Research Assistant, Manipal University College, Melaka, Malaysia (Hybrid)
MAY’ 24 - Present
Analyzed Solanum nigrum extract for antibacterial compounds using GC-MS data, successfully identifying 50 bioactive components under the guidance of Dr. Sugapriya. This research has laid the groundwork for novel antimicrobial investigations using plant-based compounds. Conducted in silico docking studies on M. tuberculosis MurE ligase using AutoDock Vina to identify potential anti-TB agents from S. nigrum extract.
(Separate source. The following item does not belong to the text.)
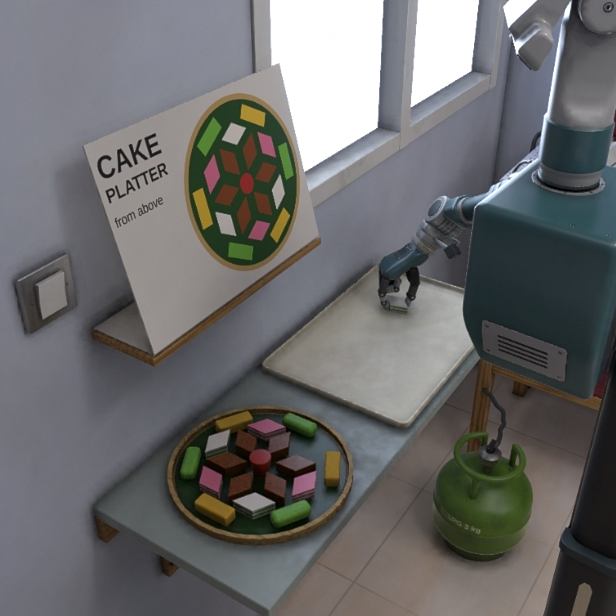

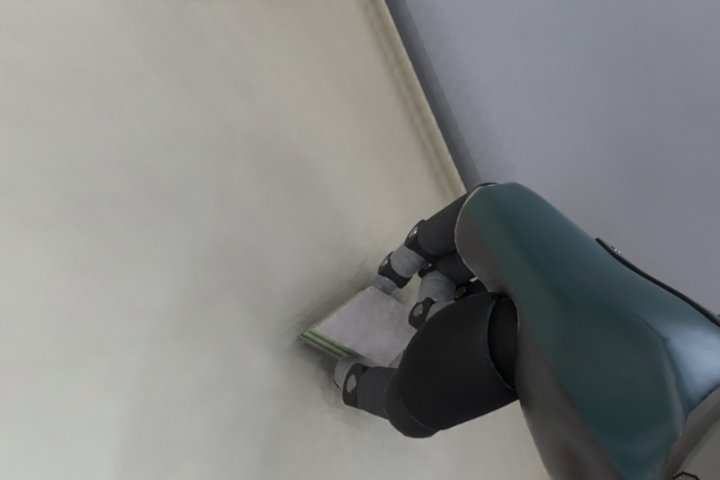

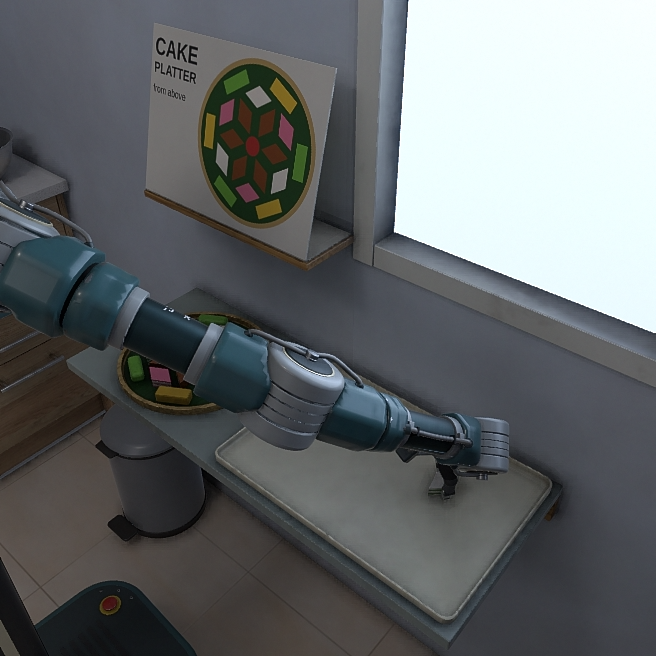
Currently, I am assisting with writing research papers, contributing to book chapters, and supporting various ongoing projects in the field of antimicrobial research.
Previous Experience


JULY' 25 - AUG' 25
Worked at Structural Biology Research Center (SBRC), Institute of Materials Structure Science, High Energy Accelerator Research Organization (KEK), under Toshio Moriya-sensei & Miki Senda-sensei. Actively engaged in structural biology research focusing on X-ray crystallography refinement and Cryo-Electron Microscopy (Cryo-EM) analysis of protein structures. Assisted in the creation of beginner-friendly English manuals and technical documentation to support future international interns and early-stage researchers at KEK, covering common workflows and troubleshooting in macromolecular crystallography.
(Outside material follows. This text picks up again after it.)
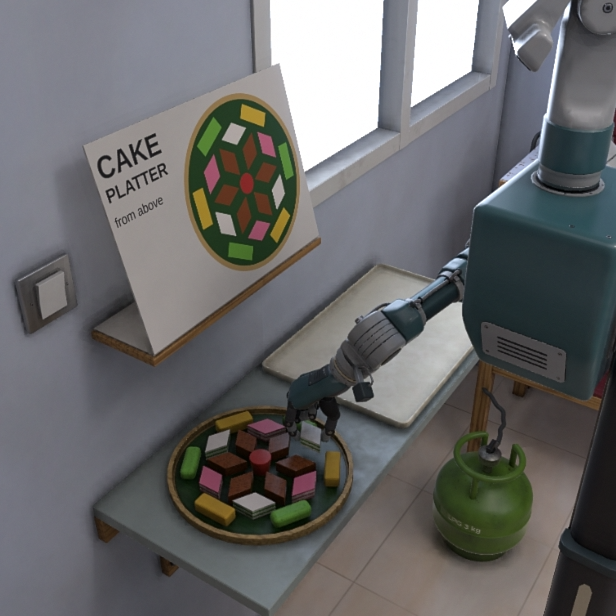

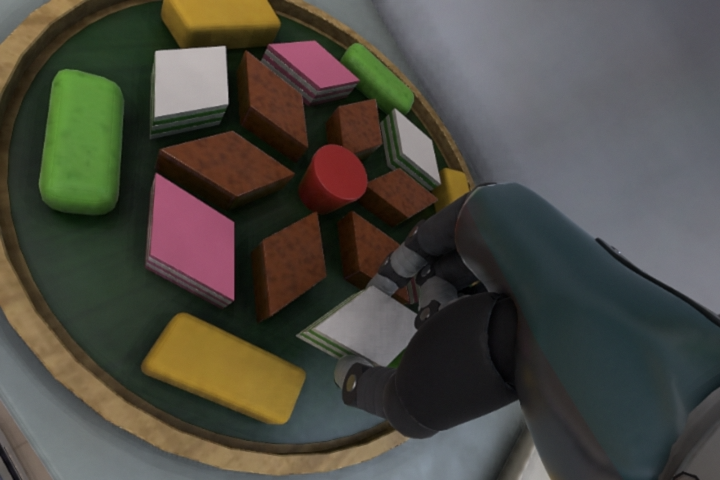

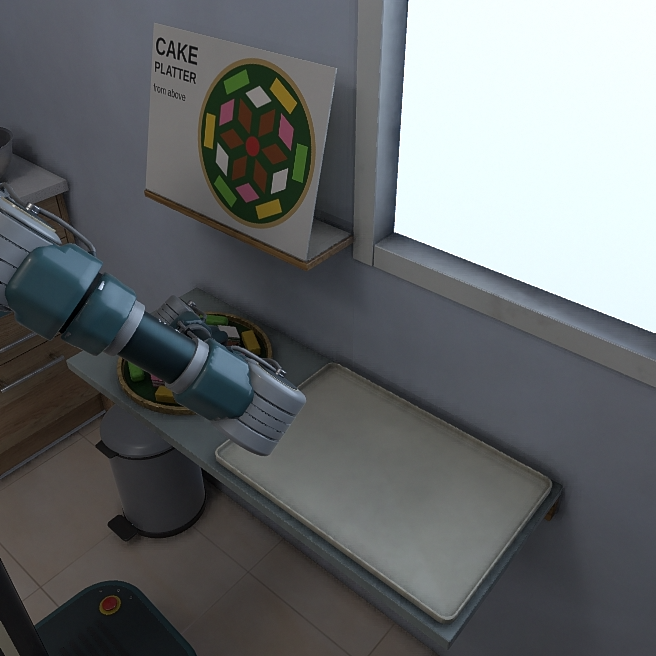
Lab members of SBRC group during our dinner pizza party 🍕🎉
Research Intern, National Dong Hwa University, Hualien, Taiwan (On-site)
JAN’ 25 - JUN’ 25
Operated MALDI-TOF mass spectrometer at Biophysics Mass Spectrometry Lab, NDHU for TB and NTM sample analysis under the supervision of Dr. Wing Peng-Ping and developed ML models for tuberculosis classification using acquired spectral data and performing statistical analysis and feature selection to identify significant m/z peaks, coupled with spectral data visualization for enhanced interpretability.
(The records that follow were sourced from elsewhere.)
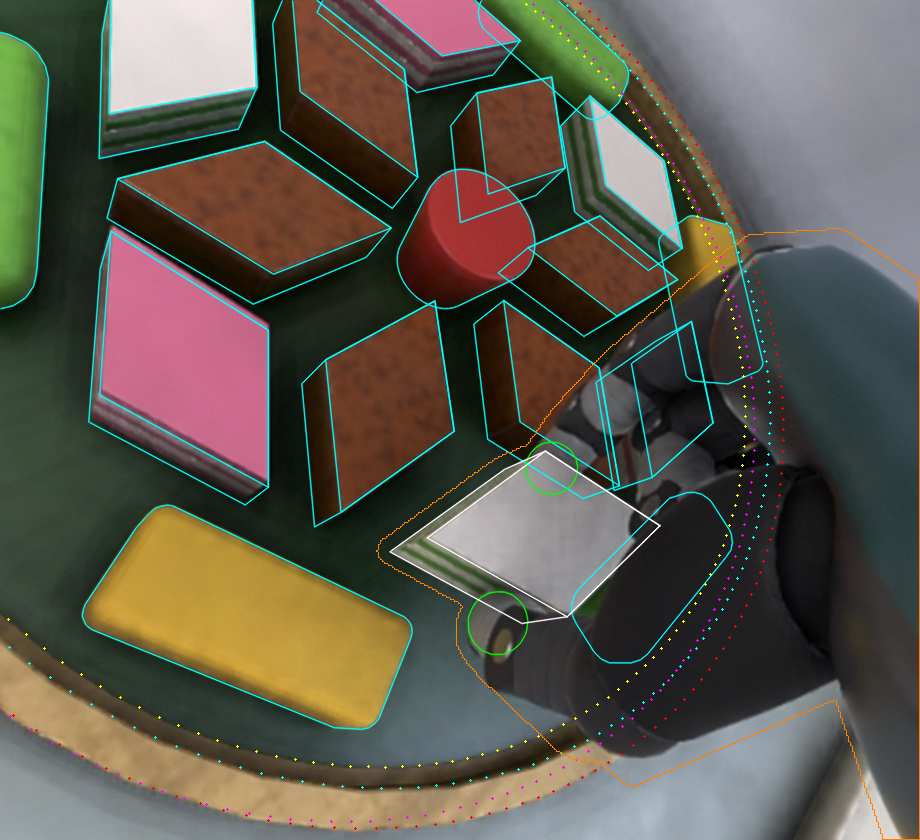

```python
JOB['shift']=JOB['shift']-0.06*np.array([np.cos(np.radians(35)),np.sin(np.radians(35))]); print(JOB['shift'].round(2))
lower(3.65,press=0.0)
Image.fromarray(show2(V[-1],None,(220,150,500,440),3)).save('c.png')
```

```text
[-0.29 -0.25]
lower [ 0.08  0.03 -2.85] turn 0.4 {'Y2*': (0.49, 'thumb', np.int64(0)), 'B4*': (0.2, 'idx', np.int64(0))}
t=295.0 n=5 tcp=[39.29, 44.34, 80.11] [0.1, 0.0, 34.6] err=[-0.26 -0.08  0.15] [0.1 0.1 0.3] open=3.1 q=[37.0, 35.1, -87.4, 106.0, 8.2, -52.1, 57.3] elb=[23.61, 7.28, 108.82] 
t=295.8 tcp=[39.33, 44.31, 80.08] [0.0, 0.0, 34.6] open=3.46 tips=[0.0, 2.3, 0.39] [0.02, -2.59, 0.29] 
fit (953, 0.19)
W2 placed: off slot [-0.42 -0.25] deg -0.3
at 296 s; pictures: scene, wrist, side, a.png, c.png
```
Lab members of BMS group at Liyu Lake after a trek 🌿
Research Intern, Joint Institute for Nuclear Research, Moscow, Russia (Remote)
MAR’ 25 - APR’ 25
During this internship, I focused on histological analysis of the central nervous system post-irradiation, with two key objectives. First, I performed manual classification of neurons and glial cells using ImageJ’s Cell Counter plugin. I mapped anatomical brain regions with guidance from the Allen Brain Atlas and classical histology references. Second, I quantified apoptotic cell death by analyzing TUNEL-stained sections to detect and compare TUNEL-positive cells between control and irradiated samples. This integrated approach combined traditional neurohistology with digital image analysis to enhance the accuracy and efficiency of CNS pathology assessment. Report Link
Research Intern, Genomac Hub, Ogbomosho, Nigeria (Remote)
SEP’ 24 - NOV’ 24
I worked on selecting peptides with potential anti-cancer activity by analyzing key biochemical properties such as hydrophobicity, net charge, stability, half-life, and Boman index. These properties help determine a peptide’s ability to interact with cancer cell membranes, stability in biological environments, and target specificity. Using correlation heat maps and PCA analysis, our team identified 28 bacterial peptides, 18 probiotic bacterial peptides, 6 fungal peptides, and 4 metagenomic peptides. My specific focus was on peptides from the soil bacterium Streptomyces parvus, contributing to the overall findings of potential anti-cancer candidates. Graduation Ceremony
Undergraduate Research Student, Saveetha School of Engineering, Chennai, India (On-site)
JAN’ 23 - MAR’ 24
Under the supervision of Dr. Kannan, I conducted data preprocessing and exploratory data analysis (EDA) on the ChEMBL dataset for Acute Myeloid Leukemia’s drug discovery using pandas and matplotlib/seaborn. I implemented and compared various machine learning models (Random Forest, SVM, XGBoost), achieving an accuracy of 82% with Random Forest for predicting potential drug candidates. Additionally, I performed molecular docking analysis using AutoDock Vina, applied Lipinski’s Rule of Five with RDKit, and executed molecular dynamics simulations using GROMACS to validate and analyze protein-ligand interactions of promising Alzheimer’s drug candidates.